エリシアは、カップを両手で持ちながら、僕を見つめた。


「花粉症を治して、暴れる人を助けて、花を再生させて……それでも、ずっと『ひっそり暮らしたい』って」

「……」

「どうして? なんで、そこまで隠れたいの?」


彼女の目は、優しかった。

責めているわけじゃない。

ただ、純粋に、疑問に思っているだけ。


僕は――

カップを置いた。


「……話したくないこと、聞く?」

「聞きたい」

エリシアは、真剣な表情で頷いた。


「あなたのこと、もっと知りたいから」

僕は、窓の外を見た。

木々が風に揺れている。


『……話すか』


どうせ、もう隠せない。

エリシアは、異世界でも僕を知っている。

なら――


「エリシアは、異世界での僕のこと、『勇敢だった』って言ったよね」

「ええ」

「それは……違う」


僕は、ゆっくりと言葉を選んだ。

「僕は、臆病者だった」

「……」

「異世界に転生した時、最初は嬉しかったんだ。『生命再編』なんて、すごい能力をもらって。何でもできるって思った」


僕は、遠い記憶を辿る。

異世界での、最初の日々。


「でも、すぐに気づいた。この能力、戦争には向いてない」

「……そうね」

「回復魔法使いは、一瞬で傷を治せる。でも僕は、DNAレベルで治療するから、時間がかかる」

「それでも、あなたの治療は確実だったわ」

「確実でも、遅い。戦場では、速さが求められる」


僕は、拳を握りしめた。

「『役立たず』って、何度も言われた」

「……」

「『お前の能力は、平時には使えるかもしれないが、戦時には無意味だ』って」

あの言葉が、今でも耳に残っている。


「それで?」

エリシアが、優しく促した。

「それで……僕は、引きこもった」

「引きこもった?」

「うん。人前に出なくなった。呼ばれても、断った。『どうせ役立たず』だからって」


僕は、自嘲気味に笑った。

「でも、たまに呼ばれる。『どうしても治せない病気がある』とか、『この作物を何とかしてくれ』とか」

「ええ」

「そういう時だけ、僕は仕事をした。

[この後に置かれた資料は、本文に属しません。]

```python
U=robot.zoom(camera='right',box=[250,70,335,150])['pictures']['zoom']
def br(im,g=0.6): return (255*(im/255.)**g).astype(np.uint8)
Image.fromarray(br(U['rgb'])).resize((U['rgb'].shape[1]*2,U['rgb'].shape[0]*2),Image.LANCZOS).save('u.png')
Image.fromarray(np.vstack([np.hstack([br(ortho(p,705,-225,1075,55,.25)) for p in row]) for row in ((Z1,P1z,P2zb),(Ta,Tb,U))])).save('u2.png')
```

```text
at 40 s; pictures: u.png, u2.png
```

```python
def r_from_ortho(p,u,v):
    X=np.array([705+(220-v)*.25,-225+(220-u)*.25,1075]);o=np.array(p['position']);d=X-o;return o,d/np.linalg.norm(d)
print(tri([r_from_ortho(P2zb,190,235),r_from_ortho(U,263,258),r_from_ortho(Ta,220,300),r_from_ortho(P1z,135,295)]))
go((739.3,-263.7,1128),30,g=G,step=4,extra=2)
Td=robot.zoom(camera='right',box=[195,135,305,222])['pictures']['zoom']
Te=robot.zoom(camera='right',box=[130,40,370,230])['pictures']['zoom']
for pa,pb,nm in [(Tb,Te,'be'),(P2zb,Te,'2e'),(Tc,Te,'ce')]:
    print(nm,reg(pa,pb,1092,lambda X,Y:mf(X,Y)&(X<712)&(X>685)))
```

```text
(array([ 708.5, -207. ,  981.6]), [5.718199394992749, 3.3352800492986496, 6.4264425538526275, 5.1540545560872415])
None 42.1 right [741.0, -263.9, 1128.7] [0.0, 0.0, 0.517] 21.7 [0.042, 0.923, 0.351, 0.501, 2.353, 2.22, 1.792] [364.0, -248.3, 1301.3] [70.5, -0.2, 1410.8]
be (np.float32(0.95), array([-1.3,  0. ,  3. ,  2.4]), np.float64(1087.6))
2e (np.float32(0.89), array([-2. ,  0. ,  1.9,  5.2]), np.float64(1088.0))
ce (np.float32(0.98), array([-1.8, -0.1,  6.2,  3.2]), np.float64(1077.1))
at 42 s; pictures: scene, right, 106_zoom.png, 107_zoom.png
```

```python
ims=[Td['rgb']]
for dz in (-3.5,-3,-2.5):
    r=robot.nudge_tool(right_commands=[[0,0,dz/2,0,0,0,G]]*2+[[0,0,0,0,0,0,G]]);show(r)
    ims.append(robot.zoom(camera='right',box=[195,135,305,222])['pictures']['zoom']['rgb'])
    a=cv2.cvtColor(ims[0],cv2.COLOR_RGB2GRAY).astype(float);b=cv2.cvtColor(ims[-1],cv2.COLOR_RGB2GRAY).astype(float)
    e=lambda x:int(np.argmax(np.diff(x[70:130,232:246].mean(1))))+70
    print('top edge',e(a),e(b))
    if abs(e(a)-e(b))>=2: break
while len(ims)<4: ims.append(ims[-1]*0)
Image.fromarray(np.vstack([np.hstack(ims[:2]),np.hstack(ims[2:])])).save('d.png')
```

そして、また引きこもった」

「……ずっと、そうやって?」

「うん」

僕は、頷いた。


「ずっとそうやって生きてた。目立たないように。期待されないように」

「アルヴィン……」

「そして、ある日、死んだ」


僕は、その時のことを思い出した。

「『アルヴィン! 後ろ!』って、仲間が叫んだ」

エリシアの表情が、固まった。

「振り返ったら……フェンリルの爪が、僕の胸を貫いてた」

「……」

「痛みはなかった。ただ、視界が傾いて、地面に倒れた」

僕は、目を閉じた。


あの時の光景が、鮮明に蘇る。

「仲間たちが駆け寄ってきて、『回復魔法を!』って叫んでた」

「……」

「でも、無理だった。心臓をやられてたから」

「アルヴィン……」

エリシアの声が、震えていた。


「最後に、仲間に謝った。『ここまでみたいだ』って」

「……っ」

「でも、みんなを守れて、よかったって思った」

僕は、目を開けた。


「そして、気づいたら――現代日本の赤ん坊になってた」

エリシアは、涙を浮かべていた。

「そんな……あなた、最後まで……」

「最後まで、役立たずだったよ」

僕は、苦笑した。


「引きこもってばかりで、たまに出てきたら、すぐ死んだ」

「違う!」

エリシアが、強く言った。


「あなたは、役立たずなんかじゃない!」

「でも……」

「あなたが最後に出てきたのは、仲間を守るためでしょ!?」

彼女は、涙を拭った。


「それは、勇敢な行動よ。臆病者なんかじゃない」

「……エリシア」

「あなたは、ずっと自分を責めてる。でも、それは間違ってる」

彼女は、僕の手を握った。


「あなたは、誰よりも優しくて、誰よりも強かった」

「……」

「だから、今度は――」

エリシアは、僕の目を見た。


「自分を責めないで。胸を張って生きて」

「……できるかな」

「できるわ。私が一緒にいるから」

彼女は、微笑んだ。

「異世界でも、今世でも。私は、あなたの味方だから」


僕は――

何も言えなかった。


ただ、彼女の手の温かさを感じていた。

窓の外で、鳥が鳴いた。

風が、木々を揺らした。

静かな、山の中。


『……少しだけ、前を向けるかもしれない』

僕は、深く息を吸った。

「……ありがとう、エリシア」

「どういたしまして」

彼女は、優しく微笑んだ。


「さ、お腹空いたでしょ。お昼ご飯作るわ」

「手伝うよ」

「じゃあ、野菜切ってくれる?」

「任せて」


僕たちは、キッチンに立った。

エリシアが鍋を準備し、僕が野菜を切る。

『……こういう、普通の時間』

異世界では、なかった。

現代日本でも、なかった。


でも、今――

『ある』


包丁の音。

水の音。

エリシアの鼻歌。

『……悪くないな』

僕は、少しだけ笑った。


そして――

この静かな時間が、長くは続かないことを。

僕たちは、まだ知らなかった。

山の麓では、すでに――


黒い車が、何台も集まり始めていた。